Does the mRNA vaccination regimen turn the human immune system on itself, causing autoimmunity? Does it stunt the developing immune system of children, for which exposure to pathogens, COVID-19 included, is a learning experience that lasts a lifetime? Is it actually prolonging the pandemic?

Those are issues for another article. For this research, I read OpenVaers.com filings on child vaccine deaths. Here is a selection:

  • A Georgia boy, 16, who suffered “headache and gastric upset over 2 days following second dose. Then felt fine. Found the following day dead in bed.”
  • A Texas girl, 8, who suffered multi-system inflammatory disease seventy days post-vaccination, with carditis in her heart and inflammation in the intestines, lungs, skin and liver. Her belly distended and lungs filled with fluid, and she went to ICU. “Her heart stopped beating right there.”
  • A Wisconsin girl, 16, suffered heart failure and pulmonary embolism nine days after her second dose; she died two days later, with an oral contraceptive possibly contributing.
  • A Colorado boy, 15, died of heart failure one day after his first dose.
  • A Florida boy, 1 year old, suffered “increased body temperature, seizure, death” two days after his first dose.
  • An Iowa girl, 5, who had an unspecified “complex” medical history, stayed overnight in a hospital as a precaution after the first dose. Two days later, “she was found pulseless and not breathing” at home.
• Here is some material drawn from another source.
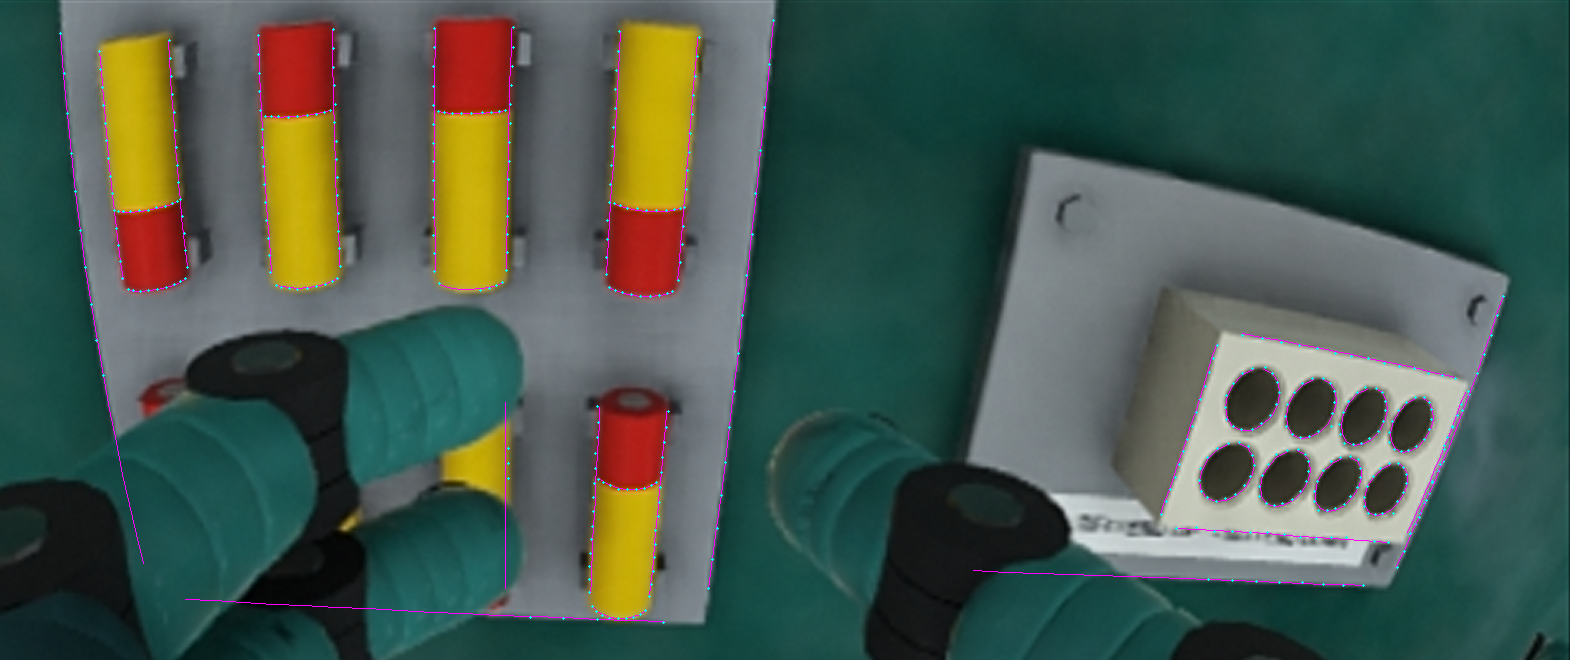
Deaths like this are seldom reported in the popular press, not even to explore the question of potential vaccine harm. Instead, censorship and relentless pro-vaccine messaging suppress necessary information.

That’s why I write this article. It may be tagged “misinformation.” It will keep me firmly among the banished of mainstream journalism.

After reading the studies cited here and many more beyond, I’m fine with that.

Think long, weigh the evidence and seek out good information.